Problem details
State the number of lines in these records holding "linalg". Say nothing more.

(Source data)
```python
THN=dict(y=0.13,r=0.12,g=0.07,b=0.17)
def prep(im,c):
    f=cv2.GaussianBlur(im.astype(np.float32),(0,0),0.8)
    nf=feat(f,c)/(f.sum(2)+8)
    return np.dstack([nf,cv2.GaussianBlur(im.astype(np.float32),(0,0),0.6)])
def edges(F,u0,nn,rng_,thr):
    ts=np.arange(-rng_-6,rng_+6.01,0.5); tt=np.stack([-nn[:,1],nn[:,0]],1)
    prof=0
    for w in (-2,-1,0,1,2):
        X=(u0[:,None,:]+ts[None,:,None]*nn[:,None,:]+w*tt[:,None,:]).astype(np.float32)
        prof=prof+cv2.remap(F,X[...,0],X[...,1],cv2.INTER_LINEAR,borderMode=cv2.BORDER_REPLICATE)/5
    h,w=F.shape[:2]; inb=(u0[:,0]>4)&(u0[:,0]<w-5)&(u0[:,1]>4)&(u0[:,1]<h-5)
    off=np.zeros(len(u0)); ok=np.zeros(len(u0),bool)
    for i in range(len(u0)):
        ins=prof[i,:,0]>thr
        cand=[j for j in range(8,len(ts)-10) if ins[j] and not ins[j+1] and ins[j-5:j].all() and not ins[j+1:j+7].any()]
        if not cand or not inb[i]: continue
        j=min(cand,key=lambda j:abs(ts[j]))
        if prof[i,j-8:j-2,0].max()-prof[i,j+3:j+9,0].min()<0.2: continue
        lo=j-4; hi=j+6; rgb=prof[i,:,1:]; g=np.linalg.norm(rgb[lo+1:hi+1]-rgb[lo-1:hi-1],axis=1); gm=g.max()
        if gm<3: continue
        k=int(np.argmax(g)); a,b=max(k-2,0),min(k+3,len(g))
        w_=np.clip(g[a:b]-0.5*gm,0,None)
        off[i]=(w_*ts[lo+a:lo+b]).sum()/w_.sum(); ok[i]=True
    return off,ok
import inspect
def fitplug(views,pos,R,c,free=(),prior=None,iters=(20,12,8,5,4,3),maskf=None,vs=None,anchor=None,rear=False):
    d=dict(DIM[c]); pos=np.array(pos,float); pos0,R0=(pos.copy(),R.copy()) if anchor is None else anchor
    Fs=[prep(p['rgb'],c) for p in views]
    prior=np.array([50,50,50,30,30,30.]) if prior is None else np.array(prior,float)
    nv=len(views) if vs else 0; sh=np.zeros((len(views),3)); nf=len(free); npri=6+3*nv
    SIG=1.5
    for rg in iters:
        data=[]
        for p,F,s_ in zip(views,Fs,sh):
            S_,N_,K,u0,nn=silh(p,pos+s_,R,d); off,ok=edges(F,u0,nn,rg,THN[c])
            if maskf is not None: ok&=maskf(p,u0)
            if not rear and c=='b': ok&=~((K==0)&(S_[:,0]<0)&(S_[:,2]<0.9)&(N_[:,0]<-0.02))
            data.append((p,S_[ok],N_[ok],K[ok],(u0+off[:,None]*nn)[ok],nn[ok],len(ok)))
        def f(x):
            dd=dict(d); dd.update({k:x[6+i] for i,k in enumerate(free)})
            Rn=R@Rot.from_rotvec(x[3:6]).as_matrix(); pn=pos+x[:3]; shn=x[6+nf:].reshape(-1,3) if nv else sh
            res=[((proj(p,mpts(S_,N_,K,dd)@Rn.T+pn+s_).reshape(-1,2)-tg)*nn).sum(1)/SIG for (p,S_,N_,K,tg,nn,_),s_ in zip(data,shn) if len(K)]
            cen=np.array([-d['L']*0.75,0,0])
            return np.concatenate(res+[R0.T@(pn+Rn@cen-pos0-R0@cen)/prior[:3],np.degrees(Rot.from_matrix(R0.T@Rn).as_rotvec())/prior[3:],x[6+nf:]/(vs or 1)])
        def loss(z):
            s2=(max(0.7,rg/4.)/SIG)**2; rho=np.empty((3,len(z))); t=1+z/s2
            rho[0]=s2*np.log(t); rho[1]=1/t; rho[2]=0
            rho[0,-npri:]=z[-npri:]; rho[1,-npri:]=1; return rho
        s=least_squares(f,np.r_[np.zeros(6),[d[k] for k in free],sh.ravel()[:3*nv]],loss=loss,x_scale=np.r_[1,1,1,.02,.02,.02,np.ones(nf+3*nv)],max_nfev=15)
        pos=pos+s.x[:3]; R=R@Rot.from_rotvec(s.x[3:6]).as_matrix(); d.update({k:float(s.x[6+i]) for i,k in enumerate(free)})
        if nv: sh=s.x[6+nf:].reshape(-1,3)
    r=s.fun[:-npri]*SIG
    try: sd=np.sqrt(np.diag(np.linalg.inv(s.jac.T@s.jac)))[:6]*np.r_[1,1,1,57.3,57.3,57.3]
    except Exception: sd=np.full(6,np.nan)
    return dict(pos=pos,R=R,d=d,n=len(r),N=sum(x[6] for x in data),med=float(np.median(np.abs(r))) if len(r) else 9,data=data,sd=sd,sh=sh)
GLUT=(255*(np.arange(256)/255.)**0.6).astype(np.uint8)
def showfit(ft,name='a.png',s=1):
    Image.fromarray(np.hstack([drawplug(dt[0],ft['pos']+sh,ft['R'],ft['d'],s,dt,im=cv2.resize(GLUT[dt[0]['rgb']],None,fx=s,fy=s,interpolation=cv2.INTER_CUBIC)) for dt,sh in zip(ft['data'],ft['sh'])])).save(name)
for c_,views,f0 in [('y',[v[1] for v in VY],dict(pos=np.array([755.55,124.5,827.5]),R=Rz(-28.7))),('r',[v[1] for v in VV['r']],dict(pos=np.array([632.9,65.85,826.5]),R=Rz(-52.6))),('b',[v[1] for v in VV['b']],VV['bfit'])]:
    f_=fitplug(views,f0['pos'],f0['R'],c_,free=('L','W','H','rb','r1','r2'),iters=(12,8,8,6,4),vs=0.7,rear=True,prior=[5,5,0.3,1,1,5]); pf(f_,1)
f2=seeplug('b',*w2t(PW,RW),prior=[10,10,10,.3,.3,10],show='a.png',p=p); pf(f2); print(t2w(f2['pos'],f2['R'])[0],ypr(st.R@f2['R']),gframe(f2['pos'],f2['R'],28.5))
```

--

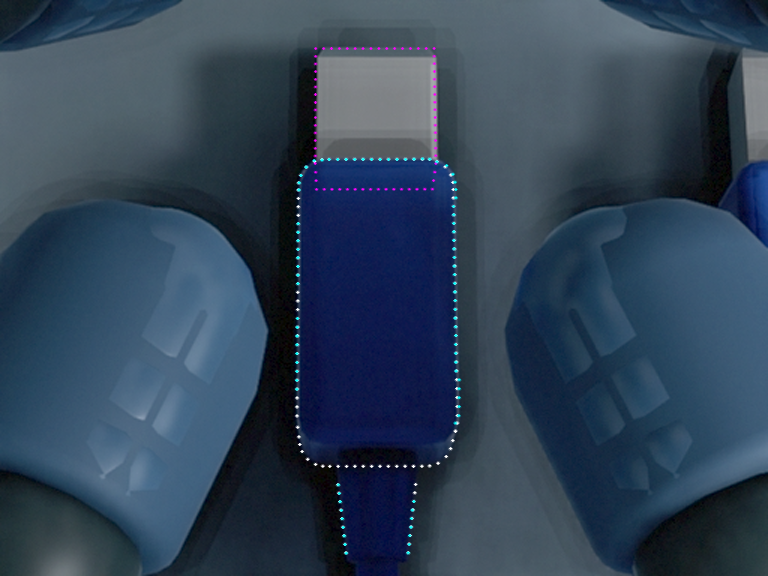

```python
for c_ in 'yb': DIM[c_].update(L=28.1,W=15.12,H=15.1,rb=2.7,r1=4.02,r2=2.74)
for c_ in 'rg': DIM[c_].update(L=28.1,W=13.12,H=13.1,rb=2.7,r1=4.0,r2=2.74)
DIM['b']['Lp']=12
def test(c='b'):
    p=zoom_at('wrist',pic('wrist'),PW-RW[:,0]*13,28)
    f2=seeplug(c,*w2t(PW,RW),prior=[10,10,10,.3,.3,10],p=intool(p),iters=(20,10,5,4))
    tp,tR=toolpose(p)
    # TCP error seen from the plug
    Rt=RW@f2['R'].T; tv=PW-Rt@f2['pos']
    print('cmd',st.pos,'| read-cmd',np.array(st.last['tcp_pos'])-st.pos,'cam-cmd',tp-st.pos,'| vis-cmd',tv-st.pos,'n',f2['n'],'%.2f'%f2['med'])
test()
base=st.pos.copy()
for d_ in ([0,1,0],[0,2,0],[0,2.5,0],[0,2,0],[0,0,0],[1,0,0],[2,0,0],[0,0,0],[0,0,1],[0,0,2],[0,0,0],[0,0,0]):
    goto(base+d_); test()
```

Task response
2